Он взял Светку за руку и сказал:
— Прекрасное озеро Севан. Удивительное! Но Байкал обижать не нужно… Он ещё удивительней…
И Светка, посмотрев на него, прижалась носом к стеклу.
Ночь прошла почти спокойно, если не считать того, что вышедший посмотреть на сибирские звёзды Генка чуть не отстал от поезда.

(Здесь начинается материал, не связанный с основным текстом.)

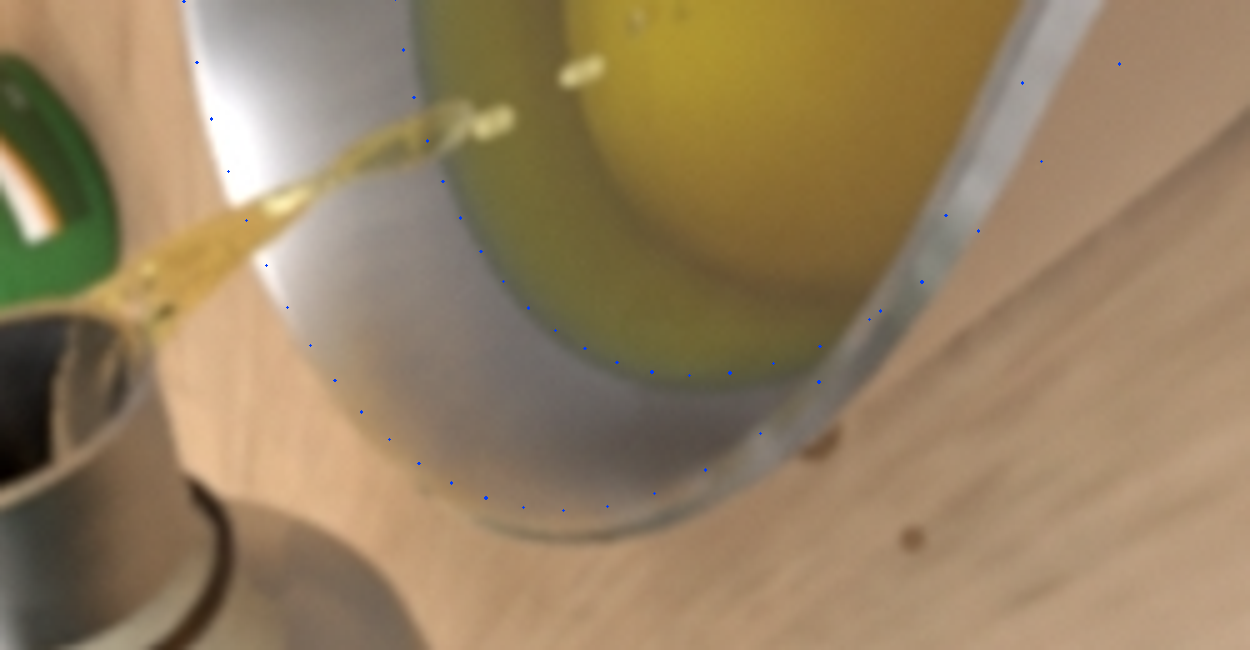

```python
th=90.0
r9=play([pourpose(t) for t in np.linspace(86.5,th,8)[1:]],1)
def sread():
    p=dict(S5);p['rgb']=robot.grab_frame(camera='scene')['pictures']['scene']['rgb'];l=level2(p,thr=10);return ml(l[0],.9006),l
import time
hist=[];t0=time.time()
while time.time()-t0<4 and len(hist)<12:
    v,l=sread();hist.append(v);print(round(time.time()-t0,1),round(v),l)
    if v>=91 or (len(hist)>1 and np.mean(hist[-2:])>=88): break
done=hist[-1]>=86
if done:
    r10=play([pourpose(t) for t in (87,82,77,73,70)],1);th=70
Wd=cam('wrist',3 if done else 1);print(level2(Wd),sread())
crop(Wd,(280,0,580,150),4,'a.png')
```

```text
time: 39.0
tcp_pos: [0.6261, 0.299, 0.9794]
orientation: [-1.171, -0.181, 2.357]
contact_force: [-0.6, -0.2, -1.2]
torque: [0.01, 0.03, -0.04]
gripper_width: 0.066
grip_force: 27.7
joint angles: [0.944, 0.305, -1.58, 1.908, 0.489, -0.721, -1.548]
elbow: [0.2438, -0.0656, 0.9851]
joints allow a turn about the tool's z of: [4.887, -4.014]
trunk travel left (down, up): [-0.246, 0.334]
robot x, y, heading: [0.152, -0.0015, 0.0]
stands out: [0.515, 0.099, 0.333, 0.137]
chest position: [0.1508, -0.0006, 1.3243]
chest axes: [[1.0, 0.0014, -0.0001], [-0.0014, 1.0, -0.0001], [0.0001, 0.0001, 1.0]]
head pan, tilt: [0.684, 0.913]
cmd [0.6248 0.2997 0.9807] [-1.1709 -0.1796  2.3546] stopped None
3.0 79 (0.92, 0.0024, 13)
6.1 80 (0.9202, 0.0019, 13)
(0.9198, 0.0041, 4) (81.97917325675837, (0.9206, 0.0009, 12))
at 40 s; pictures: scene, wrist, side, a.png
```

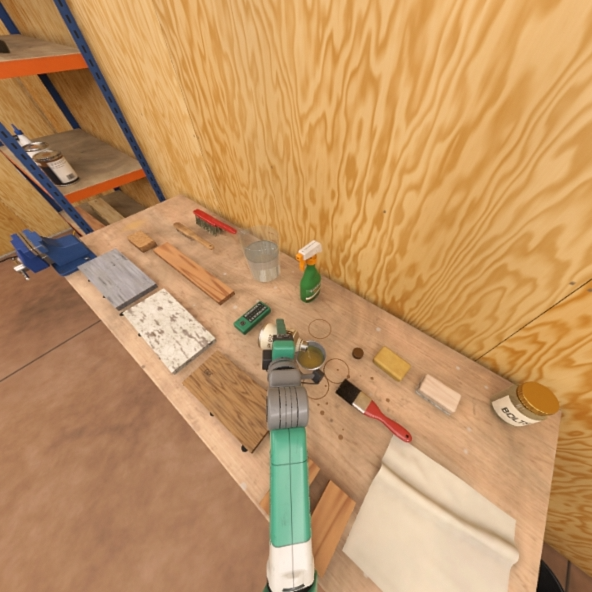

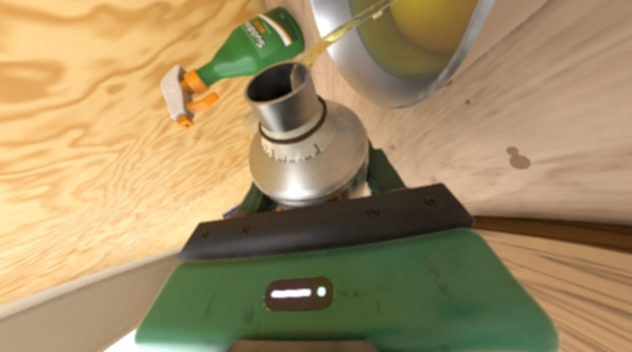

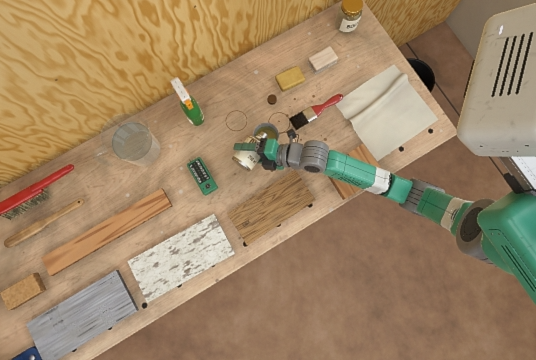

Василий Григорьевич втолкнул его в купе, чертыхнулся, но тут же с интересом посмотрел на провинившегося физика: он сам любил звёздное небо и уважал людей, которые знали толк в звёздах…
А утром поезд выбежал в ровную степь, миновал озеро, по которому разгуливали флотилии уток, хотя станция по соседству называлась Гусиное Озеро, и остановился у границы.
В вагон вошли пограничники. Высокий старшина оглядел ребят, посмотрел в паспорт к Василию Григорьевичу и спросил:
— Ваши дети?
— Конечно, — сказал Василий Григорьевич.
— Все четверо?
— Вся делегация!
Старшина что-то смекнул и улыбнулся:
— Так у вас, наверное, есть таланты?
— А как же! — вступила в разговор Людмила Ивановна. — У нас тут даже колоратурное сопрано!
— Не может быть!
— Почему не может? — простодушно сказала Светка.
— Так, может, послушаем концерт, а?.. — спросил вдруг старшина.
— Конечно! — ответил Василий Григорьевич. — Это просто прекрасно — дать концерт на границе!
Но Светка вдруг сказала:
— Я не буду петь.
— Как?! — опешил Василий Григорьевич.
— Зачем я буду здесь петь? — уныло сказала Светка. К ней вернулось вчерашнее настроение. — Что здесь — сцена? И музыка… где?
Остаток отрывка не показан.